Conservationists in Nigeria have raised the alarm on the threat of elephant population in Nigeria saying if urgent action is not taken, they could be wiped out in the next decade.

 A statement by the Wildlife Conservation Society (WCS) made available to some newsmen in Calabar said “in recent years Africa has experienced dramatic growth in human-elephant conflict. Elephants are competing with people for land and dwindling natural resources. If existing conflicts are not resolved, and future conflicts not avoided, the prospect of Africa’s elephants thriving across their range in 2030 and beyond are bleak”. 

The statement which was issued by the Country Director, Nigeria Program, WCS, Mr. Andrew Dunn said, “at the same time, poaching for ivory remains a serious threat to elephant populations in some parts of Africa.

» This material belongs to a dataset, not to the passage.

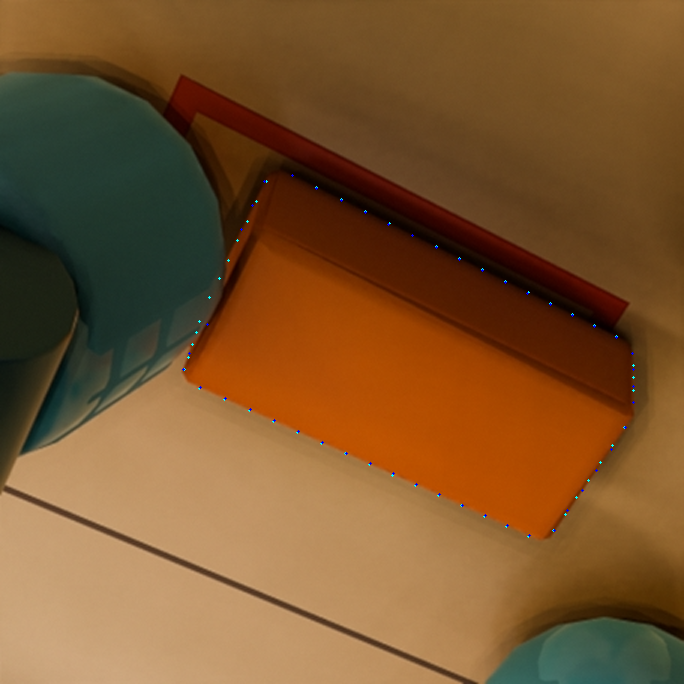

Many elephants now live in small and isolated populations; if current trends continue, these could be wiped out in the next decade.

He said hundreds of thousands of elephants once roamed across the country but “as a result of poaching for their ivory and habitat loss, it is estimated that less than 400remain today”. Elephants are on the very edge of extinction in Nigeria. Nigeria has two different species of elephant: forest elephants in the south and savanna elephants in the north hence the he Federal Ministry of Environment, with support for the WCS and the Elephant Protection Initiative (EPI), organized a two-day workshop in Abuja to draft a National Elephant Action Plan (NEAP) to save Nigeria’s remaining elephants.

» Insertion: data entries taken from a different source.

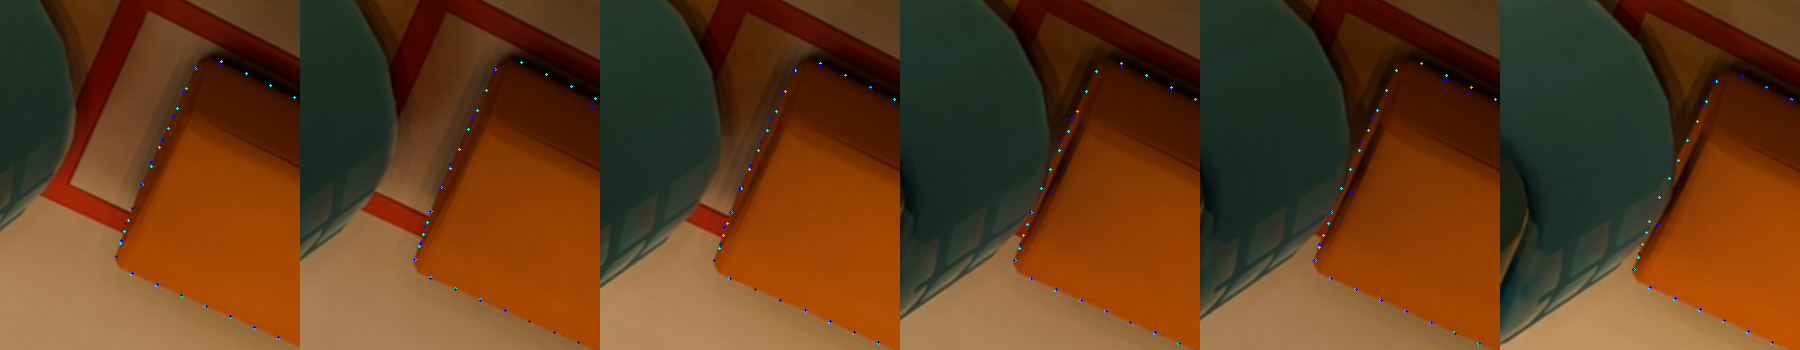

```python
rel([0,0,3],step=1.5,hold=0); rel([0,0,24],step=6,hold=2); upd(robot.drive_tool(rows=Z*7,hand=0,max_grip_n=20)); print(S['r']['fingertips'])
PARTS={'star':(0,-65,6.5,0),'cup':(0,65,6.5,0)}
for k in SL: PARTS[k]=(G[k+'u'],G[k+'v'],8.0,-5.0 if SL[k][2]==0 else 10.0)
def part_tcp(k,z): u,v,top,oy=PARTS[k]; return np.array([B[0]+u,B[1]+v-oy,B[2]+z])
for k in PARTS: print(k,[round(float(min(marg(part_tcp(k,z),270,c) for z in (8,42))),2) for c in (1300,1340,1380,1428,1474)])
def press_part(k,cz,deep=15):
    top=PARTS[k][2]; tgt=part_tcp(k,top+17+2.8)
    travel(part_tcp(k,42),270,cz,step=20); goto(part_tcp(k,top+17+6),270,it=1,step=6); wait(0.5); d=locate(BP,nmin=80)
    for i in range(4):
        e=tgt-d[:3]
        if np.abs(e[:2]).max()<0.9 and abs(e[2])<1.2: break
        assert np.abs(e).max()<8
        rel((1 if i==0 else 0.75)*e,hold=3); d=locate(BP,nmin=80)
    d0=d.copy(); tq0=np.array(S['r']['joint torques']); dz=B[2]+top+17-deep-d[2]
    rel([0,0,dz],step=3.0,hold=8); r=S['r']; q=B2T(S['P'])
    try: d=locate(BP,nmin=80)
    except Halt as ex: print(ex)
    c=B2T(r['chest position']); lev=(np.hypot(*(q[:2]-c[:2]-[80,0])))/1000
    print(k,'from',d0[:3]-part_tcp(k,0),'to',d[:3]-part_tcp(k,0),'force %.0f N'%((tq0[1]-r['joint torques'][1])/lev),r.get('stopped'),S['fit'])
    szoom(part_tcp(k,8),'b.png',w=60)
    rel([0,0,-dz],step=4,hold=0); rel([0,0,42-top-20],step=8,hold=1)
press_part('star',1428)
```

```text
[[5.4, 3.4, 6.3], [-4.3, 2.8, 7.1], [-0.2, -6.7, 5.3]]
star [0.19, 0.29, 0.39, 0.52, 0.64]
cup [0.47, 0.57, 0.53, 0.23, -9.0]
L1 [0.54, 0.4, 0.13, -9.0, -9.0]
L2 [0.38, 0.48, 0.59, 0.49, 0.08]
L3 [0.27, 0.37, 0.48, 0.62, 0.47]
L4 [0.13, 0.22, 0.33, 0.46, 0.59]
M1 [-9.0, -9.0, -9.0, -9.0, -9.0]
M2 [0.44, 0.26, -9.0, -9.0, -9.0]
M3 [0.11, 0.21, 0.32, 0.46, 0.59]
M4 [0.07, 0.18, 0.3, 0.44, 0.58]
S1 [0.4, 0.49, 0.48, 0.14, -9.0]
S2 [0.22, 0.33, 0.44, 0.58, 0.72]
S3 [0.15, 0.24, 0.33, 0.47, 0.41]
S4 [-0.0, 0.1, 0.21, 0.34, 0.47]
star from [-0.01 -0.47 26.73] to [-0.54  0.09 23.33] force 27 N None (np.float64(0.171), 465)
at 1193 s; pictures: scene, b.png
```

According to the statement, the EPI is an alliance of 21 African countries determined to conserve their elephants whilst meeting the aspirations of their people. EPI countries are committed to “implementing the African Elephant Action Plan (AEAP) agreed by all range States in 2010, maintaining the international ban on the ivory trade, closing down domestic ivory markets and putting ivory stockpiles beyond economic use”.

On the other hand, he said the AEAP for Nigeria aims to “identify sites where elephants still occur and the threats/constraints at each site, agree priority actions for elephant conservation at each site, provide government endorsement and prioritization of conservation actions, increase awareness of the status and threats to the country’s elephants and their ecosystems across a broad range of partners and function as a fundraising tool to help generate the resources required to implement these conservation actions.

“Participants acknowledged that elephant conservation in Nigeria has suffered due to the lack of funding available, and also by the lack of political support for conservation from some state governments.  The National Elephant Action Plan (NEAP) aims to draw attention to the endangered status of elephants in the country and to galvanize necessary action.  Ultimately the NEAP will need to be used as tool to generate greater awareness, as well as the political support and funding required to save elephants in Nigeria”.

Ten elephant sites in Nigeria were identified including three national parks and a list of priority actions needed to save elephants at each site was produced and five small isolated sites have fewer than 50 elephants each and so could be wiped out in less than 10 years unless urgent action is taken. Despite the threats it is not too late to save elephants from extinction in Nigeria, but significant resources and improved political support will be required, Dunn said.